Proper planning is necessary to avoid unintended outcomes.
You may live by the motto, “outta sight, outta mind,” but don’t apply that line of thinking when it comes to your assets. This is particularly true when accounting for foreign assets in your estate plan.
Double taxation risk
If you’re a U.S. citizen, you’re subject to federal gift and estate taxes on all of your worldwide assets, regardless of where you live or where your assets are located. So, if you own assets in other countries, there’s a risk of double taxation if the assets are subject to estate, inheritance or other death taxes in those countries. You may be entitled to a foreign death tax credit against your U.S. gift or estate tax liability — particularly in countries that have tax treaties with the United States — but in some cases those credits aren’t available.
Keep in mind that you’re considered a U.S. citizen if 1) you were born here, even if your parents have never been U.S. citizens and regardless of where you currently reside (unless you’ve renounced your citizenship), or 2) you were born outside the United States but at least one of your parents was a U.S. citizen at the time.
Even if you’re not a U.S. citizen, you may be subject to U.S. gift and estate taxes on your worldwide assets if you’re domiciled in the United States. Domicile is a somewhat subjective concept, but essentially it means you reside in a place with an intent to stay indefinitely and to always return when you’re away. Once the United States becomes your domicile, its gift and estate taxes apply to your assets outside the United States (even if you leave the country), unless you take steps to change your domicile.
Consider drafting more than one will
To ensure that your foreign assets are distributed according to your wishes, your will must be drafted and executed in a manner that will be accepted in the United States as well as in countries where your assets are located. Often, it’s possible to prepare a single will that meets the requirements of each jurisdiction, but it may be preferable to have separate wills for foreign assets. One advantage of doing so is that separate wills, written in the foreign country’s language (if not English) can help streamline the probate process.
If you prepare two or more wills, work with local counsel in each foreign jurisdiction to ensure that they meet each country’s requirements.
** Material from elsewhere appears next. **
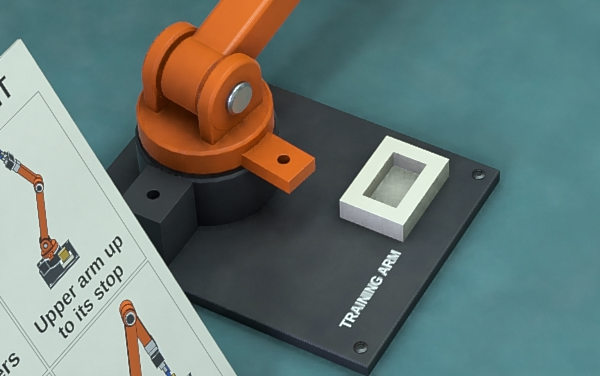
And it’s important for your U.S. and foreign advisors to coordinate their efforts to ensure that one will doesn’t nullify the others. Also, keep in mind that some countries have forced heirship or similar laws that can override the terms of your will.
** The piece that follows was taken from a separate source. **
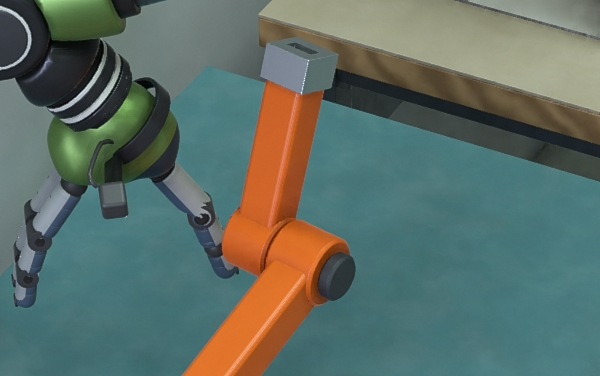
Beware transferring foreign assets to a trust
A typical U.S. estate plan uses one or more trusts for a variety of purposes, including tax planning, asset management and asset protection. And it’s common for U.S. wills to provide for all assets to be transferred to a trust.
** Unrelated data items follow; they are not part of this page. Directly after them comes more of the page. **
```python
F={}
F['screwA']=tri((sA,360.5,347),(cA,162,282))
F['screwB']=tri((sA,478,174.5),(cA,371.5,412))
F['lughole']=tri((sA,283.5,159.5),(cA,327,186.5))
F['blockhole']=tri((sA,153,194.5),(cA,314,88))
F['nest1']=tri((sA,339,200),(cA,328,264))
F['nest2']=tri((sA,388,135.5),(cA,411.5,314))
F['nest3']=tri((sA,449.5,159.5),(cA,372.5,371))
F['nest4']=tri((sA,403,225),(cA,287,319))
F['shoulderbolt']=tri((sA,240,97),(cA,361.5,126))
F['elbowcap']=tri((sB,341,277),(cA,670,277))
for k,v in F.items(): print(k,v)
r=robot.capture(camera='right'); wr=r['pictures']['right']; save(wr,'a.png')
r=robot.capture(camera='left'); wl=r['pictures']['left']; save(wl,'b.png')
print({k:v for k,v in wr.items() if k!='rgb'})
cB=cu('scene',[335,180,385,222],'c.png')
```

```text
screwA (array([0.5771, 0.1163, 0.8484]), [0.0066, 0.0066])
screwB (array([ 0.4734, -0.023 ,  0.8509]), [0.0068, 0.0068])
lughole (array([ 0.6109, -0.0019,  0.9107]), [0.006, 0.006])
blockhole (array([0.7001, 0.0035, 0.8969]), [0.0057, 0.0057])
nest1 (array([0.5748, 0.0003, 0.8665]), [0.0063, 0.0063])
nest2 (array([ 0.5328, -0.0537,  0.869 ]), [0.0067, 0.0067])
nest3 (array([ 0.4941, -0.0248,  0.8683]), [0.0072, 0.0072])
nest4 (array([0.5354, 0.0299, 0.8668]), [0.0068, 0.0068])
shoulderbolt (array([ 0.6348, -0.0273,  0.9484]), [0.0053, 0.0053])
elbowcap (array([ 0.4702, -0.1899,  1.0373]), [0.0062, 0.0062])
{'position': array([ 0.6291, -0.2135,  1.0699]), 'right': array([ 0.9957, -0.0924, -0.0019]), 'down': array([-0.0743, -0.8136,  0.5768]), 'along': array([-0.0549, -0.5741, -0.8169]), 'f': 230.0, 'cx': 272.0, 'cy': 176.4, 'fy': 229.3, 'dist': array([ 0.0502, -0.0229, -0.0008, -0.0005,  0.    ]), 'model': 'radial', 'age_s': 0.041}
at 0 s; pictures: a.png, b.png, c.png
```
Be aware, however, that many countries don’t recognize trusts. So, if your estate plan transfers foreign assets to a trust, there could be unwelcome consequences, including higher foreign taxes or even obstacles to transferring the assets as intended.
Turn to the professionals
Accounting for all of your assets — especially any foreign assets — in your estate plan is important. Thus, planning is best left to the professionals. Your estate planning advisor can help structure ownership of any foreign assets according to the laws of the United States and the country where they’re located.